10. The method of claim 9, wherein said culture medium comprises glucose as a carbon source.

11. The method of claim 9, wherein said temperature is from about 20 to about 37° C., and said pH is from about 3 to about 10.

12. A method of producing ascorbic acid comprising the steps of:

transforming host cells with an expression vector containing DNA encoding 2-ketogluconate dehydogenase;

culturing said transformed host cells; and

recovering ascorbic acid.

13. The method of claim 12, wherein said transformed host cells are a microorganism selected from a genus of the group of Pantoea, Escherichia, Bacillus, Lactobacillus, Xanthomonas, Brevibacterium, Bifidobacterium, Streptococcus, Leuconostoc and Saccharomyces.

14. The method of claim 12, wherein said transformed host cells are selected from the group of bacteria and fungi, and said culturing is under aerobic batch, continuous, or fixed bed culture conditions in a liquid medium.

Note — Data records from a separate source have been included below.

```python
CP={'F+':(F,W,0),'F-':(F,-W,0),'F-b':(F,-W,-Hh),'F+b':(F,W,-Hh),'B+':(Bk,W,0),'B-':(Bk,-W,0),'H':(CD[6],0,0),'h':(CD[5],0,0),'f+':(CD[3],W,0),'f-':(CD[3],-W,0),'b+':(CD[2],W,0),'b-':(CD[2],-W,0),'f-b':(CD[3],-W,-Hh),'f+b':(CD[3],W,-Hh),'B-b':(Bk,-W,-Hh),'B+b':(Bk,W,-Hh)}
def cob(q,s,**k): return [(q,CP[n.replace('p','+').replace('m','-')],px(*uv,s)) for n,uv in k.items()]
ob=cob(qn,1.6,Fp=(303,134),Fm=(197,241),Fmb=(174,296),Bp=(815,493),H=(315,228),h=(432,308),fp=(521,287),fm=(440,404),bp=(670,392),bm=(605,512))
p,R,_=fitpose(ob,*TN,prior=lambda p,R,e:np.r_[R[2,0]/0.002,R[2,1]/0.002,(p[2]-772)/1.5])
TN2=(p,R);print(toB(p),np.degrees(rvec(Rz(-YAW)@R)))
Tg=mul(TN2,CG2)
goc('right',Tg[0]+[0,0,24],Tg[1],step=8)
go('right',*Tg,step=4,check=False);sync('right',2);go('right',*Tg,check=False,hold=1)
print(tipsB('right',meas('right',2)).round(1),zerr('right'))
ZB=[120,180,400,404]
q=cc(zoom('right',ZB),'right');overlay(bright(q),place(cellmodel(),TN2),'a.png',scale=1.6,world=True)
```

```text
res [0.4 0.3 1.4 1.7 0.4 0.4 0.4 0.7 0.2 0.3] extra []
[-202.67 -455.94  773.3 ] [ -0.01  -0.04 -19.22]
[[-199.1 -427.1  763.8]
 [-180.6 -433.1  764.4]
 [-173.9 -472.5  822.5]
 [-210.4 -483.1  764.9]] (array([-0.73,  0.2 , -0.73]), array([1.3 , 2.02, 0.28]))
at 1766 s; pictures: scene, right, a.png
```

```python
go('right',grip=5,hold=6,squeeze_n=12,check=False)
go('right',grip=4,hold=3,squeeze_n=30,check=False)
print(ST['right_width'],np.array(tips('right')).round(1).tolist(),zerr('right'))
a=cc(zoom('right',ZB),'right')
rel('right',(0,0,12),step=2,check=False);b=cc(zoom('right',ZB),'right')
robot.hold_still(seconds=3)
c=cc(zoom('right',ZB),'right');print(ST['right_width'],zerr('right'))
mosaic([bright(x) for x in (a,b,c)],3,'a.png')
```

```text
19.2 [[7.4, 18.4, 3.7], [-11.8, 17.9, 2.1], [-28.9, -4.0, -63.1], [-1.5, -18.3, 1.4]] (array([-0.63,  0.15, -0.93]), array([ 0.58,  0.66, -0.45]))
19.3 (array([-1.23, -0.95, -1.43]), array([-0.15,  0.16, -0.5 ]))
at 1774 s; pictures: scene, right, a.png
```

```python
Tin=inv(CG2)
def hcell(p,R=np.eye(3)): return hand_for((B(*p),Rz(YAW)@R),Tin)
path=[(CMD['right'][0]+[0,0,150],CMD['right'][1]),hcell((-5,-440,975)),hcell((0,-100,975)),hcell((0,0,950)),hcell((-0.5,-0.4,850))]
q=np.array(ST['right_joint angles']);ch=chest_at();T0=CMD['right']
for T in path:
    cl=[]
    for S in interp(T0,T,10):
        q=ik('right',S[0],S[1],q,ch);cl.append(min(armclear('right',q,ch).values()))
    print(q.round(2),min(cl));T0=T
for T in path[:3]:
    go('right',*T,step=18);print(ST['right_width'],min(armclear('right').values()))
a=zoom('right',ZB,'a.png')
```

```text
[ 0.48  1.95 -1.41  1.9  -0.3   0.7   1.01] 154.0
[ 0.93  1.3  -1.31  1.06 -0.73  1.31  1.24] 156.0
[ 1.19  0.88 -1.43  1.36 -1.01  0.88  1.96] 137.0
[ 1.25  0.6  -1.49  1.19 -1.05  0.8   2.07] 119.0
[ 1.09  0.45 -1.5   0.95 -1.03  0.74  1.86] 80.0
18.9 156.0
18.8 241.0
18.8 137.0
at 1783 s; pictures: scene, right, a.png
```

15. The method of claim 12, wherein said transformed host cells are a microorganism selected from the group of P. citrea, E. coli, B. subtilis, L. lactis, X. campestris, S. lactis, S. cerevesiae, and mutants, varieties and strains thereof.

16. The method of claim 12, wherein said transformed host cells are a microorganism, said culturing is aerobic; in a system selected from the group of batch culture, continuous culture, fixed bed culture and any combinations thereof; in a liquid culture medium comprising physiologically acceptable amounts of organic and inorganic nutrients essential for growth of said microorganism; and said culturing is at physiologically acceptable pH and temperature for a period of time sufficient to produce said ascorbic acid.

17. The method of claim 16, wherein said culture medium comprises glucose as a carbon source.

18. The method of claim 16, wherein said temperature is from about 20 to about 37° C. and said pH is from about 3 to about 10.

19. A recombinant microorganism for producing ascorbic acid, said microorganism prepared by a process comprising the steps of:

selecting a microorganism from genera of the group of Pantoea, Escherichia, Bacillus, Xanthomonas, Brevibacterium, Bifidobacterium, Leuconostoc, Streptococcus, Lactobacillus, and Saccharomyces;

transforming said microorganism with an expression vector containing DNA encoding 2-ketogluconate dehydrogenase, wherein said transformed microorganism is capable of expressing 2-ketogluconate dehydrogenase and producing ascorbic acid.

20. A microorganism according to claim 19, wherein said microorganism is selected form the group of Pantoea citrea, Escherichia coli, Bacillus subtilis, Lactobacillus lactis, Lactobacillus delbruckii, Streptococcus lactis, Saccharomyces cerevesiae, and mutants, varieties and strains thereof.